Sunday, November 29, 2009

Thanksgiving 2009

November 29, 2009

My sister Lisa was able to come up from Corona to spend Thanksgiving with us this year. Both her kids and my kids have been beside themselves waiting to see each other again. (I just love how much our kids love each other!) Jim (who is the closest thing to a brother that I have, besides my ACTUAL brother) hosted the feast at his house this year, taking on the turkey duties, along with gravy, candied yams (which I just don't get, but his daughter Kathryn really likes), mashed potatoes, green beans, pumpkin pie (made by Kathryn), just to name a few dishes. At my house, we cooked the ham, dressing, corn, rolls, and deviled eggs before packing it all up and heading to Jim's for dinner.

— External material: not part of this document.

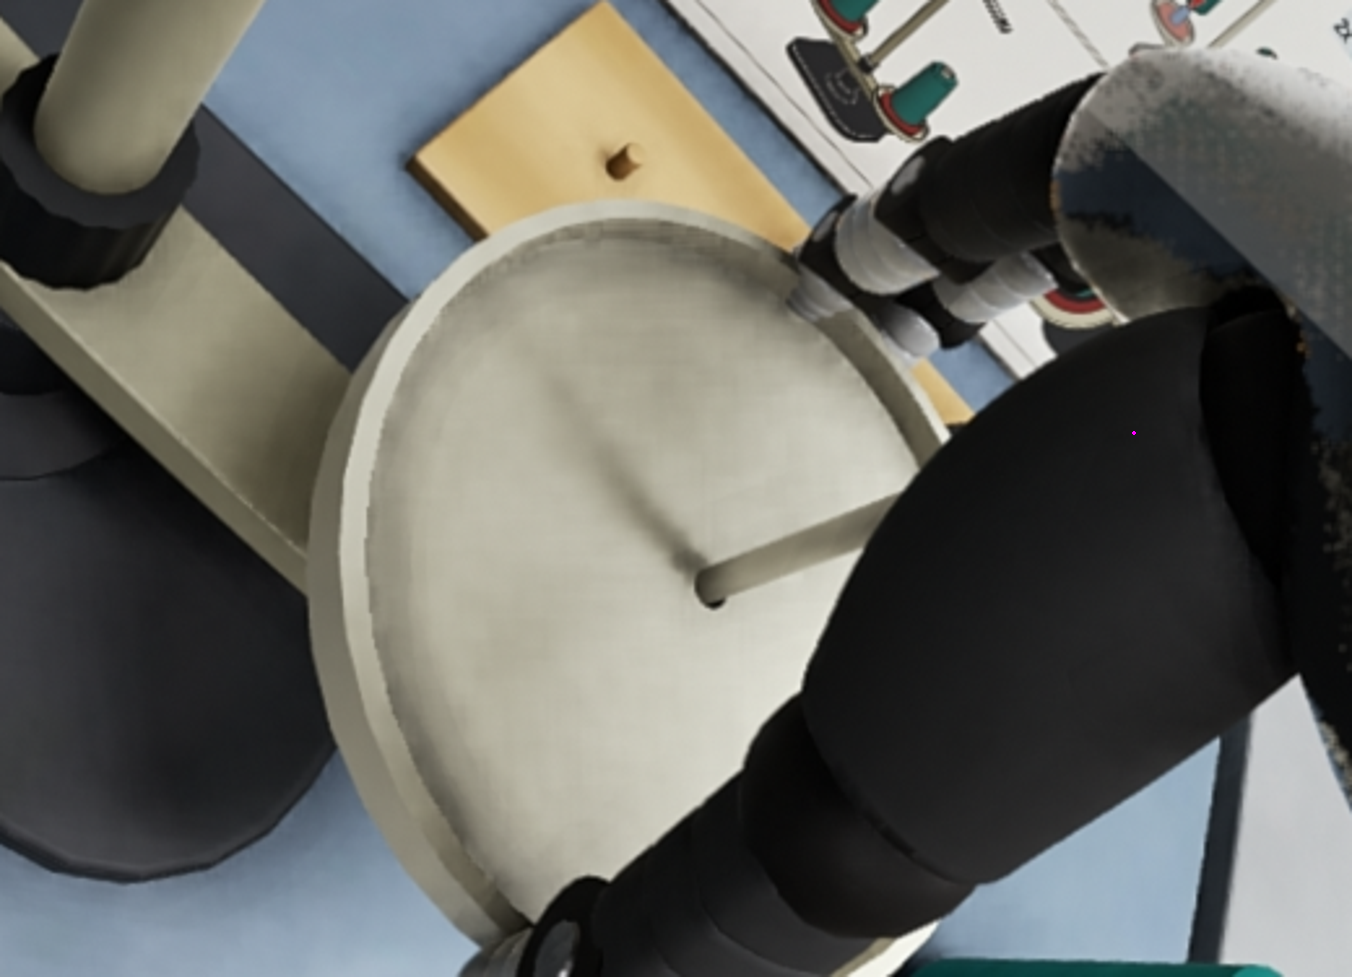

At Jim's we all took turns sharing what we were thankful for before digging in and relishing the food and conversation. Things we were thankful for varied from being thankful that we could all be together to being thankful for Team Edward (my niece, Taylor) to being thankful for rolls (Nicholas was hungry!)

After letting our (quite) full bellies settle a bit, Doug broke out the karaoke, and we all took turns singing for hours. Doug has an amazing library of karaoke songs, so we were able to sing 80s pop, Miley Cyrus, Taylor Swift, Shania Twain, Frank Sinatra, Kings of Leon--you name it! Everyone got up and took turns singing solo, duets, and background. Perfect family entertainment for a family kind of day.

Friday, November 27, 2009

Giving Thanks


November 26, 2009

There are a great many things for which I am thankful this Thanksgiving, not the least of which are:

I am thankful for a husband who knows all of my insecurities, shortcomings, and idiosyncrasies, and still loves me in spite of them, or maybe even because of them, with his whole heart.

I am thankful for three amazing children, who are big-hearted, affectionate, and loving human beings. I love the beautiful people they are, and the bright futures I see ahead of them.

I am thankful for the health of my family.

I am thankful for the love and support of all of the members of my extended family, who are so important to me.

I am thankful that my sister and her girls are able to visit often enough that our kids feel like they get to grow up together, and that she and I remain closer than ever.

I am thankful for a beloved group of close friends who make every gathering a homecoming of sorts, and a rejuvenation for the soul.

I am thankful for an amicable partnership with my ex-husband in raising our kids with their best interests at heart.

I am thankful for teachers who have genuine spirits and positive influences as they help guide my children along their educational paths.

I am thankful for a home to live in in this tough economy, and more than enough food to feed my family, and plenty of clothes to keep us warm through the winter.

I am thankful to have a job in a time when the unemployment rate is frighteningly high.

I am thankful for friends at work who make my job a pleasant place to be.

I am thankful for students who make it a joy to go to work most days.

I am thankful for the technology we have that allows us to connect and reconnect with loved ones and friends old and new.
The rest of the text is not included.